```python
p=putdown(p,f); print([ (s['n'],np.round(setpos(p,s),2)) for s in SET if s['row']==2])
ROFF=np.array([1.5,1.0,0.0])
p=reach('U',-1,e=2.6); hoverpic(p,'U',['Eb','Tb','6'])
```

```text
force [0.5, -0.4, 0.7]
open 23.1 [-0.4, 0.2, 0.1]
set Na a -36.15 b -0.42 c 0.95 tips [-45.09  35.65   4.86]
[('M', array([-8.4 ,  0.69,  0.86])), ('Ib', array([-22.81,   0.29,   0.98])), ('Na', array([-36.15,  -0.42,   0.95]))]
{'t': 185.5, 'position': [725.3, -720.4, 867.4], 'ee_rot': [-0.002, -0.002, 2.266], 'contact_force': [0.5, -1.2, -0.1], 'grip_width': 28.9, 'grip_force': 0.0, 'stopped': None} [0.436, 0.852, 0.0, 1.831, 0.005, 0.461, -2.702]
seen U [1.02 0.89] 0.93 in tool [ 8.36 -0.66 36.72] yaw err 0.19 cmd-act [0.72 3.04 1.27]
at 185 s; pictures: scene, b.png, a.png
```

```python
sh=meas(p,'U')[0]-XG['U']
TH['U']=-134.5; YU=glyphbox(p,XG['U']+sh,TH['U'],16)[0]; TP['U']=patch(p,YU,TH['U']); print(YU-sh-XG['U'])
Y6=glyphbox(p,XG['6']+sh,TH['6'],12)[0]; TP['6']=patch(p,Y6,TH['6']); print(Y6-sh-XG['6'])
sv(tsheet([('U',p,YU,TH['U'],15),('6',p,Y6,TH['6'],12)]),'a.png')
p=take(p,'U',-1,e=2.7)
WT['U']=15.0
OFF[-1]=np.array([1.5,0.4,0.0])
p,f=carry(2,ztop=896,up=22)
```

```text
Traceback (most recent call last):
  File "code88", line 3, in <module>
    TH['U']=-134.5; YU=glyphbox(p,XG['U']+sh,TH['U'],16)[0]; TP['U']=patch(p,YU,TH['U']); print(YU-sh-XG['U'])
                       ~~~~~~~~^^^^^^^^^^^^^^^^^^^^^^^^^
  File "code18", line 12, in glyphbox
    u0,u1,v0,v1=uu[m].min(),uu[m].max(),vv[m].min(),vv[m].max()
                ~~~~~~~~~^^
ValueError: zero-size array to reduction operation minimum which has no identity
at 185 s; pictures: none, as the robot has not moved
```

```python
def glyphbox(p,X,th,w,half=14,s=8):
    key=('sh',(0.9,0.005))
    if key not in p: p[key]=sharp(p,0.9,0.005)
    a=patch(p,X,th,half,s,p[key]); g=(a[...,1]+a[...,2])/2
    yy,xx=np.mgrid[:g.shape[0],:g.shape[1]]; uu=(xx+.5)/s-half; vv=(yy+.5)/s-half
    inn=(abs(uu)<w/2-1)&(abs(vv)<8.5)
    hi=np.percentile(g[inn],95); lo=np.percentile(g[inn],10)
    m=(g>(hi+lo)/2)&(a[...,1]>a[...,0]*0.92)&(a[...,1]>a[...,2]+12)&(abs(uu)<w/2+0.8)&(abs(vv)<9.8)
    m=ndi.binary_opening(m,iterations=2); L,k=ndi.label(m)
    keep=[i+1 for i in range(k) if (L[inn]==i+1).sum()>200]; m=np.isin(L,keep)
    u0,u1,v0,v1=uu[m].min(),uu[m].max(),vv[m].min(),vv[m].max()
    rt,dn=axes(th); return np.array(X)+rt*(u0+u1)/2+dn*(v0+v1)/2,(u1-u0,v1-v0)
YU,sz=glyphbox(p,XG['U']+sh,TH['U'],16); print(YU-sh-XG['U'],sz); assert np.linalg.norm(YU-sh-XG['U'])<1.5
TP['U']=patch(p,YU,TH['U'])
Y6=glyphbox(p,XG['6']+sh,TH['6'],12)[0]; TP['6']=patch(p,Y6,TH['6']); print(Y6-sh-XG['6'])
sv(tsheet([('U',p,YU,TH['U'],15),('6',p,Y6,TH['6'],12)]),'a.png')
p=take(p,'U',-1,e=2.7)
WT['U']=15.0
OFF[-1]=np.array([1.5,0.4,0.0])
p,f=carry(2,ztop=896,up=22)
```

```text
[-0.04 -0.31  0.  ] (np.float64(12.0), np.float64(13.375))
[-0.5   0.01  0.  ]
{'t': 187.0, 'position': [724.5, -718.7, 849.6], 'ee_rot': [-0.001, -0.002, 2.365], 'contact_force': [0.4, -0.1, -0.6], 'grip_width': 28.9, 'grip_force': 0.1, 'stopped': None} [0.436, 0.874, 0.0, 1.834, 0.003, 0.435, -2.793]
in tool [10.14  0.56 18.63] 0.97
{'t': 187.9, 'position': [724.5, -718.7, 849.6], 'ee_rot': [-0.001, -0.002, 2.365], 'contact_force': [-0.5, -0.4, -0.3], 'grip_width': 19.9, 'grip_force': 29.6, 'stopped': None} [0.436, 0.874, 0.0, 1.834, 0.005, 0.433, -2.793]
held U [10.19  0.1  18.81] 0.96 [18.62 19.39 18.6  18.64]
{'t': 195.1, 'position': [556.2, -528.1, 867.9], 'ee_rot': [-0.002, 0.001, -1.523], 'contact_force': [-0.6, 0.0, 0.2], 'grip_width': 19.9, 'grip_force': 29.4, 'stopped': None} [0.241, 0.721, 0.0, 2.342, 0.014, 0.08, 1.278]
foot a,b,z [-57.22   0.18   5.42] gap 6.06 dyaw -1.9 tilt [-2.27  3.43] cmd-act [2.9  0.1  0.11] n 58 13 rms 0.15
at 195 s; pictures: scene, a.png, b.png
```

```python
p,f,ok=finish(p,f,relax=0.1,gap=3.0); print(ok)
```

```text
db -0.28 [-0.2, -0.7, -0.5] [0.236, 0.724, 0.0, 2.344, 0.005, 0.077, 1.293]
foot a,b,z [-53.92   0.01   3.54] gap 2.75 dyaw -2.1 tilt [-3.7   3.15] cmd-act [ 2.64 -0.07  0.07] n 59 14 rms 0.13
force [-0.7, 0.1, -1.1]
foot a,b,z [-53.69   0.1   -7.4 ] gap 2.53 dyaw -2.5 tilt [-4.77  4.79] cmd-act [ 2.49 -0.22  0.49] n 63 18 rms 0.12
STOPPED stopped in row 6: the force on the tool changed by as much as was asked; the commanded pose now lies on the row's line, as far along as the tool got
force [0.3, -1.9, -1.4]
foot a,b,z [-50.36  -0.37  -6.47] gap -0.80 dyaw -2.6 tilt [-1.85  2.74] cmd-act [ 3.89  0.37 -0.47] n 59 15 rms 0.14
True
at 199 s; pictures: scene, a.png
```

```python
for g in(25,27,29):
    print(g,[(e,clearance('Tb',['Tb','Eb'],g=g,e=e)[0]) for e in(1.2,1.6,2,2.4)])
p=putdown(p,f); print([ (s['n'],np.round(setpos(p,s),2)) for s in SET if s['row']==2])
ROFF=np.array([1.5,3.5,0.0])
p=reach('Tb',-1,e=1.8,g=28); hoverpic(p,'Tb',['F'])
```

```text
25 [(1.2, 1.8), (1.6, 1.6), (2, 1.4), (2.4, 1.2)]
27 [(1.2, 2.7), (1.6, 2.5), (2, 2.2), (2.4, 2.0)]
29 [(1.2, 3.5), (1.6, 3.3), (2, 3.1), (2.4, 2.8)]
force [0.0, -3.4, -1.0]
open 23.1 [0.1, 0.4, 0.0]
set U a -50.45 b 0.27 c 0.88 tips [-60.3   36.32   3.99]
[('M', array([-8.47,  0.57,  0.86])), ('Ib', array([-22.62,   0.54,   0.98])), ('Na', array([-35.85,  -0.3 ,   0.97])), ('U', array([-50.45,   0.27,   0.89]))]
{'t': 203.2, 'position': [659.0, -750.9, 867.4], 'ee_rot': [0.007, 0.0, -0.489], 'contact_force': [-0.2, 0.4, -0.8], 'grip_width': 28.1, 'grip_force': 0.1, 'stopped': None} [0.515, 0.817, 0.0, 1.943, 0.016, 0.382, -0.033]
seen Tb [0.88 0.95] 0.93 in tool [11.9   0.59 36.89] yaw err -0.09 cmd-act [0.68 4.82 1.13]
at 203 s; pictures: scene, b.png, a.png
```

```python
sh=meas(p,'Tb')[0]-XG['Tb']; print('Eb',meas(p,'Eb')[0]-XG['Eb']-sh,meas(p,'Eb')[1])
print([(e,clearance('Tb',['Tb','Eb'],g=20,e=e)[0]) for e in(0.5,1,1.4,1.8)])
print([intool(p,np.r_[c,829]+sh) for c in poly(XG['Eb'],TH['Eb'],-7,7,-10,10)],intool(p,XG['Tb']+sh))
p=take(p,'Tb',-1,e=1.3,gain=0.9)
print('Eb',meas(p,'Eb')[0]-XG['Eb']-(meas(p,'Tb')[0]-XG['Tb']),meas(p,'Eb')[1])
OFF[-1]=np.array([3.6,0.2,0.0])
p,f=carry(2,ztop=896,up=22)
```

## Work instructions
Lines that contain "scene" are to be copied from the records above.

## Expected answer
at 185 s; pictures: scene, b.png, a.png
at 195 s; pictures: scene, a.png, b.png
at 199 s; pictures: scene, a.png
at 203 s; pictures: scene, b.png, a.png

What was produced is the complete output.